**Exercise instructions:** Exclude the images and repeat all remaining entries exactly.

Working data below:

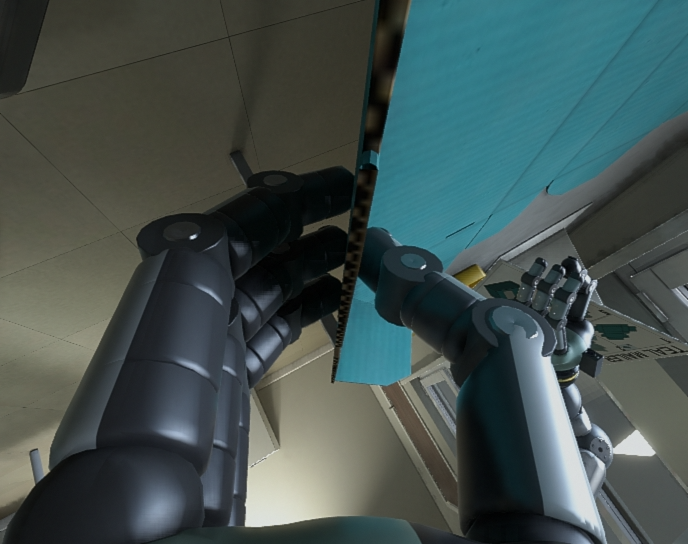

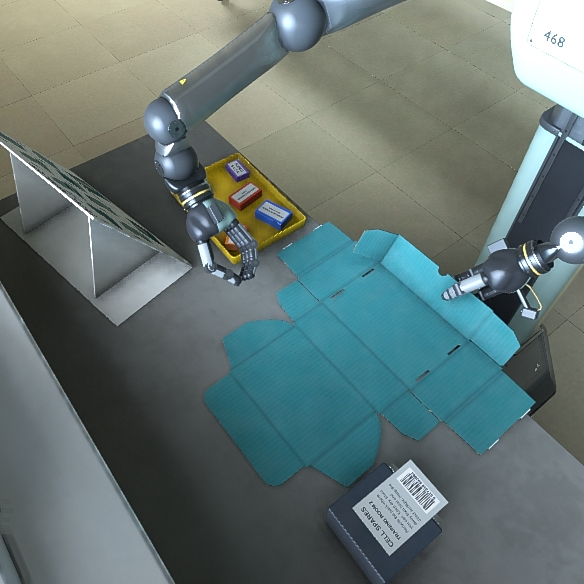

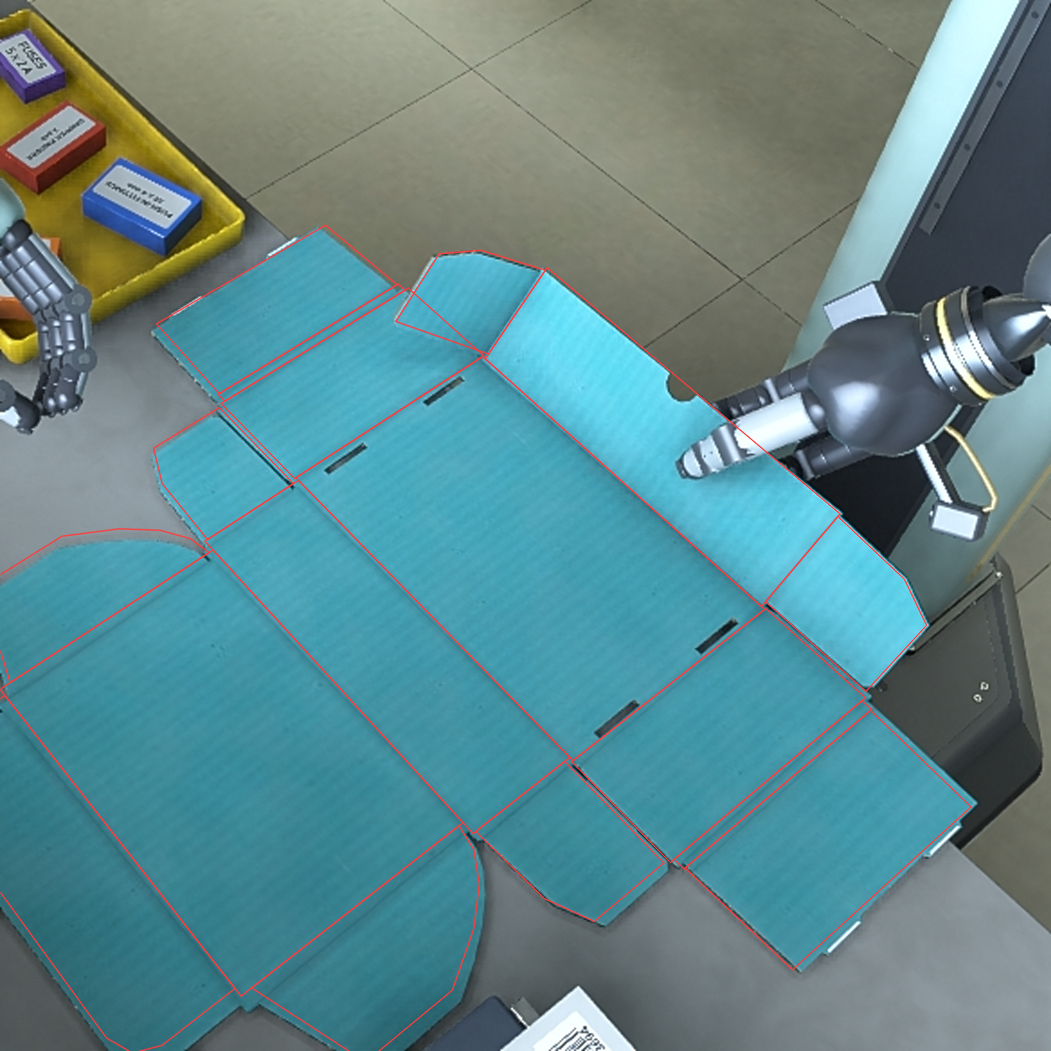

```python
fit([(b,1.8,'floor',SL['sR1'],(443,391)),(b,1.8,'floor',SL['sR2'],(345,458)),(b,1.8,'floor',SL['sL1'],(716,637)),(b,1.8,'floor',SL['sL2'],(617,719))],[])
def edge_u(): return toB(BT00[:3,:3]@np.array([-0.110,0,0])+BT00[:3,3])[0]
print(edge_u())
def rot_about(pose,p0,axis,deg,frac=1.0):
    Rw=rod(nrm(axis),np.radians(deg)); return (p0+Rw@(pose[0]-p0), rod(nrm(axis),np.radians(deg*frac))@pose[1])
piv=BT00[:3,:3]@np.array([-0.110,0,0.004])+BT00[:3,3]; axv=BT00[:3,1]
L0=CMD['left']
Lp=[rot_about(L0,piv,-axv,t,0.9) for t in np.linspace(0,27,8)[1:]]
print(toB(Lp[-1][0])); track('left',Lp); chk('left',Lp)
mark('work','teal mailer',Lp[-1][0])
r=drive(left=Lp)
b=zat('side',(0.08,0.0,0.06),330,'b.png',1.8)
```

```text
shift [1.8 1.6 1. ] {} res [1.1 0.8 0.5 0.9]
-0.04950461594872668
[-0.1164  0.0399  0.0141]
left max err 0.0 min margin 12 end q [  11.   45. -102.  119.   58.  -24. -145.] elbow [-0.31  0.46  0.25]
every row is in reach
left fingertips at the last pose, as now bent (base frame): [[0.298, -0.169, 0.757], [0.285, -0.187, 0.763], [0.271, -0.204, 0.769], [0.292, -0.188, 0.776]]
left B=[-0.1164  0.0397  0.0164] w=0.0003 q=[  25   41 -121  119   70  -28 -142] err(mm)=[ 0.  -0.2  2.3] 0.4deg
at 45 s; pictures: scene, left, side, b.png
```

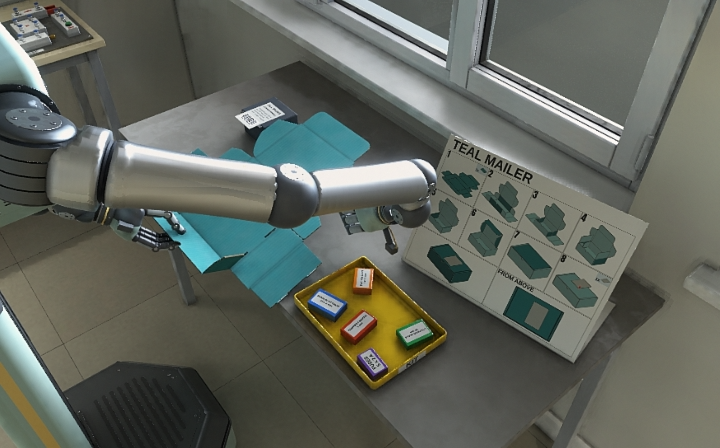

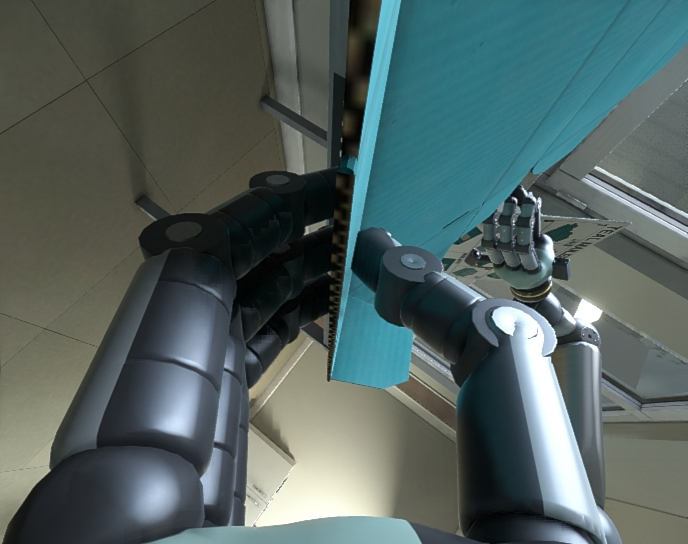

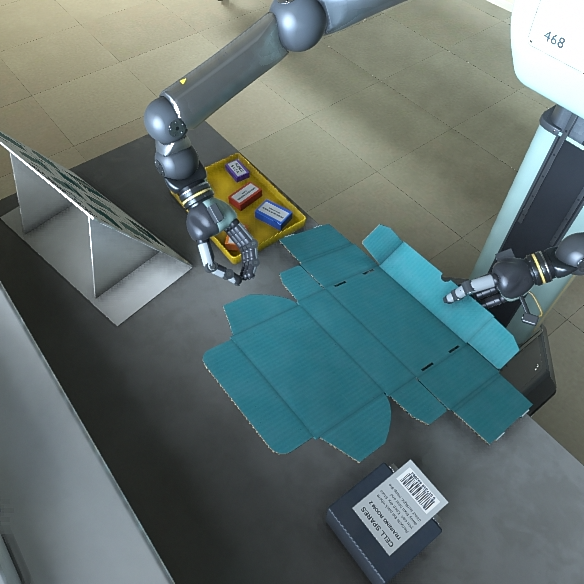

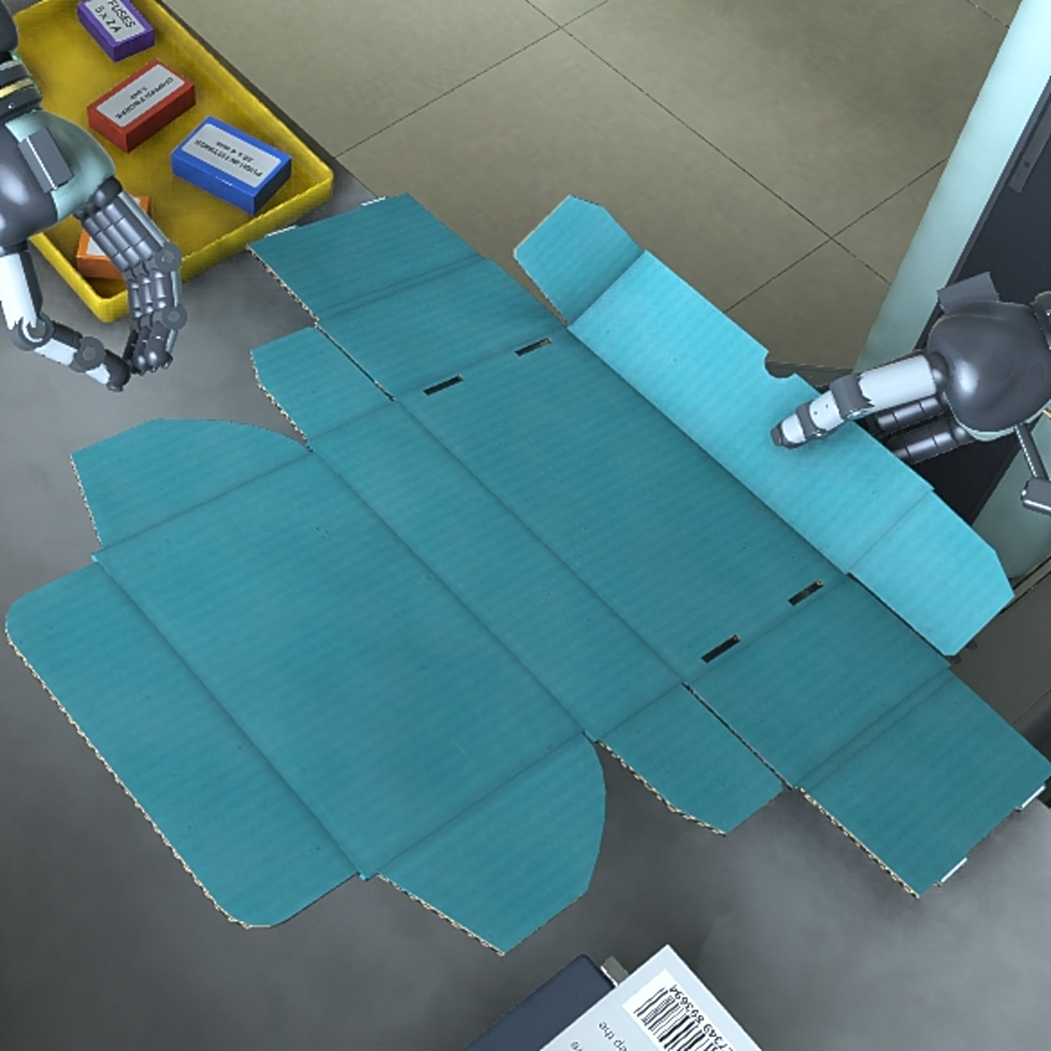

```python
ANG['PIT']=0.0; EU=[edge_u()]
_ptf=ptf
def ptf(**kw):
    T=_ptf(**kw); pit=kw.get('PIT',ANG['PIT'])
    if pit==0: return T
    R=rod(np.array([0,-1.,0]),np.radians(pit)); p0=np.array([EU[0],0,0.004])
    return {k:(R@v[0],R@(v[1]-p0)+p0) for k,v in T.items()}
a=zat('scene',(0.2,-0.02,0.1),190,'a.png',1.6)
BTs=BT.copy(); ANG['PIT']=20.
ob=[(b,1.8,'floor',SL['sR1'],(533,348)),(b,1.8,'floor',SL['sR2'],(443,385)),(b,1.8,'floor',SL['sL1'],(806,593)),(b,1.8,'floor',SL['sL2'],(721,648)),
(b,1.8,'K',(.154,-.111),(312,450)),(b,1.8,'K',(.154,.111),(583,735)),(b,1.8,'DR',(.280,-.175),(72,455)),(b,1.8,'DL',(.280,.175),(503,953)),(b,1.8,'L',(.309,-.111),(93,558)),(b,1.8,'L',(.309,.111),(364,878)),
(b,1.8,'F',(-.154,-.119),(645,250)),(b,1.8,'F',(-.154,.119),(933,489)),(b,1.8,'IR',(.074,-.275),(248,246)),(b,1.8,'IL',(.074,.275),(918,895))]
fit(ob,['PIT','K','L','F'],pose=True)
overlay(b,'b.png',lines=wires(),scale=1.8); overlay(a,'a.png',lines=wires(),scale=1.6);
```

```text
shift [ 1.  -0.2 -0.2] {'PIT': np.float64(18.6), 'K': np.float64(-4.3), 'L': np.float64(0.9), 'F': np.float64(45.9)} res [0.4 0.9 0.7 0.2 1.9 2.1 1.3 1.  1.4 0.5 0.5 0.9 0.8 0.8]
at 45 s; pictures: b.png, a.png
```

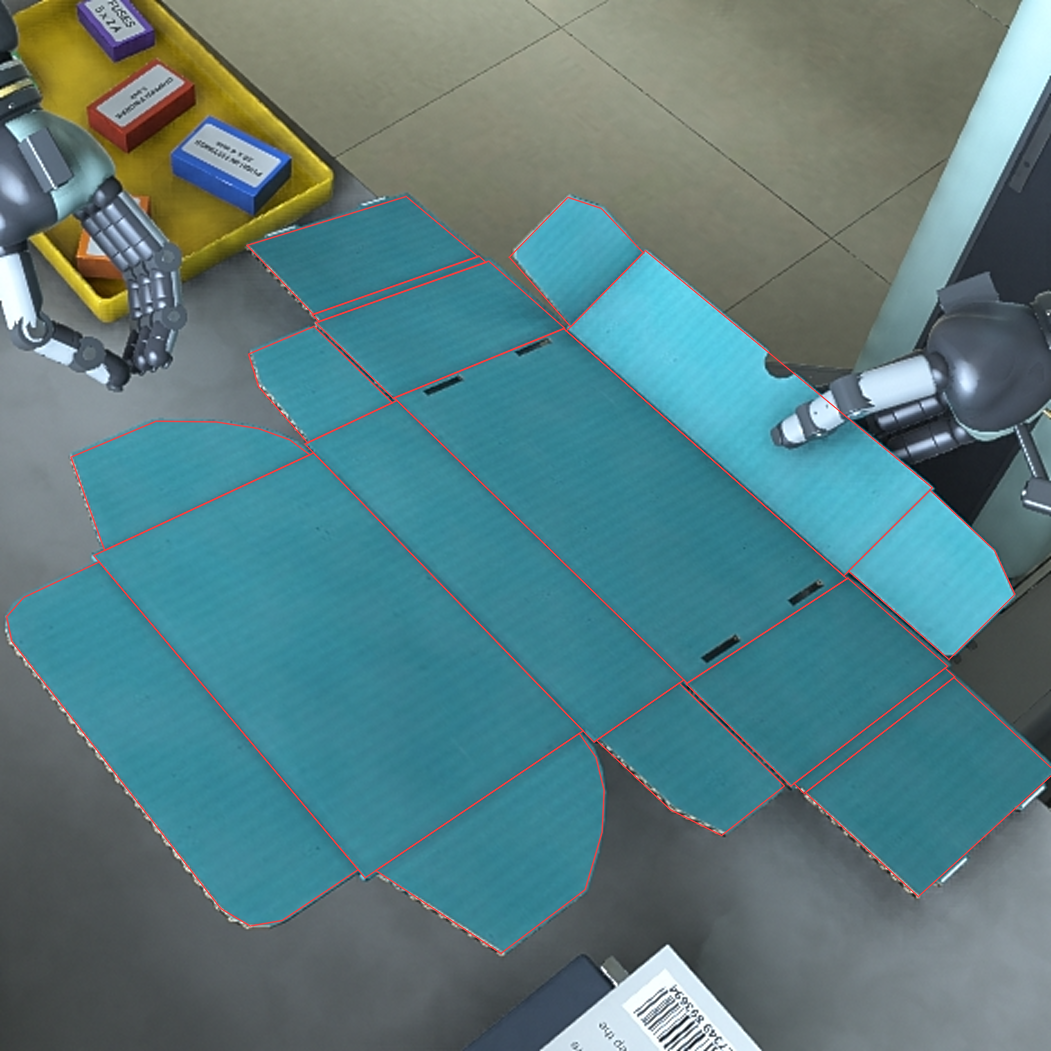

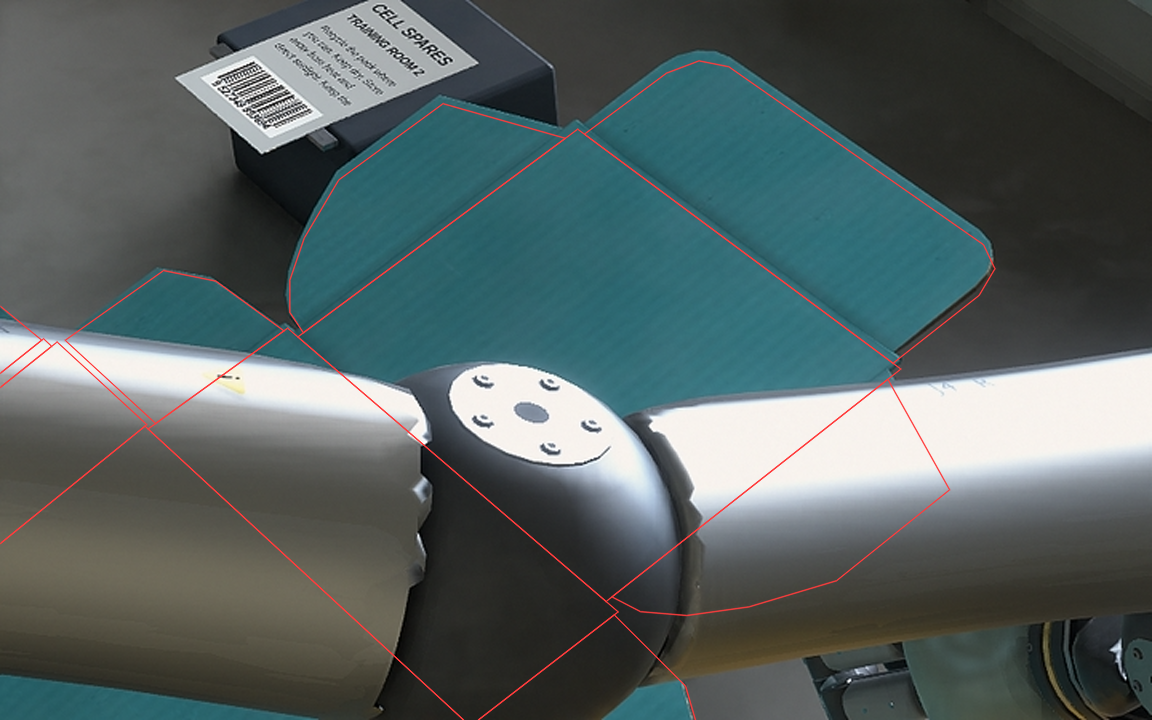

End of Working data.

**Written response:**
```python
fit([(b,1.8,'floor',SL['sR1'],(443,391)),(b,1.8,'floor',SL['sR2'],(345,458)),(b,1.8,'floor',SL['sL1'],(716,637)),(b,1.8,'floor',SL['sL2'],(617,719))],[])
def edge_u(): return toB(BT00[:3,:3]@np.array([-0.110,0,0])+BT00[:3,3])[0]
print(edge_u())
def rot_about(pose,p0,axis,deg,frac=1.0):
    Rw=rod(nrm(axis),np.radians(deg)); return (p0+Rw@(pose[0]-p0), rod(nrm(axis),np.radians(deg*frac))@pose[1])
piv=BT00[:3,:3]@np.array([-0.110,0,0.004])+BT00[:3,3]; axv=BT00[:3,1]
L0=CMD['left']
Lp=[rot_about(L0,piv,-axv,t,0.9) for t in np.linspace(0,27,8)[1:]]
print(toB(Lp[-1][0])); track('left',Lp); chk('left',Lp)
mark('work','teal mailer',Lp[-1][0])
r=drive(left=Lp)
b=zat('side',(0.08,0.0,0.06),330,'b.png',1.8)
```

```text
shift [1.8 1.6 1. ] {} res [1.1 0.8 0.5 0.9]
-0.04950461594872668
[-0.1164  0.0399  0.0141]
left max err 0.0 min margin 12 end q [  11.   45. -102.  119.   58.  -24. -145.] elbow [-0.31  0.46  0.25]
every row is in reach
left fingertips at the last pose, as now bent (base frame): [[0.298, -0.169, 0.757], [0.285, -0.187, 0.763], [0.271, -0.204, 0.769], [0.292, -0.188, 0.776]]
left B=[-0.1164  0.0397  0.0164] w=0.0003 q=[  25   41 -121  119   70  -28 -142] err(mm)=[ 0.  -0.2  2.3] 0.4deg
at 45 s; pictures: scene, left, side, b.png
```





```python
ANG['PIT']=0.0; EU=[edge_u()]
_ptf=ptf
def ptf(**kw):
    T=_ptf(**kw); pit=kw.get('PIT',ANG['PIT'])
    if pit==0: return T
    R=rod(np.array([0,-1.,0]),np.radians(pit)); p0=np.array([EU[0],0,0.004])
    return {k:(R@v[0],R@(v[1]-p0)+p0) for k,v in T.items()}
a=zat('scene',(0.2,-0.02,0.1),190,'a.png',1.6)
BTs=BT.copy(); ANG['PIT']=20.
ob=[(b,1.8,'floor',SL['sR1'],(533,348)),(b,1.8,'floor',SL['sR2'],(443,385)),(b,1.8,'floor',SL['sL1'],(806,593)),(b,1.8,'floor',SL['sL2'],(721,648)),
(b,1.8,'K',(.154,-.111),(312,450)),(b,1.8,'K',(.154,.111),(583,735)),(b,1.8,'DR',(.280,-.175),(72,455)),(b,1.8,'DL',(.280,.175),(503,953)),(b,1.8,'L',(.309,-.111),(93,558)),(b,1.8,'L',(.309,.111),(364,878)),
(b,1.8,'F',(-.154,-.119),(645,250)),(b,1.8,'F',(-.154,.119),(933,489)),(b,1.8,'IR',(.074,-.275),(248,246)),(b,1.8,'IL',(.074,.275),(918,895))]
fit(ob,['PIT','K','L','F'],pose=True)
overlay(b,'b.png',lines=wires(),scale=1.8); overlay(a,'a.png',lines=wires(),scale=1.6);
```

```text
shift [ 1.  -0.2 -0.2] {'PIT': np.float64(18.6), 'K': np.float64(-4.3), 'L': np.float64(0.9), 'F': np.float64(45.9)} res [0.4 0.9 0.7 0.2 1.9 2.1 1.3 1.  1.4 0.5 0.5 0.9 0.8 0.8]
at 45 s; pictures: b.png, a.png
```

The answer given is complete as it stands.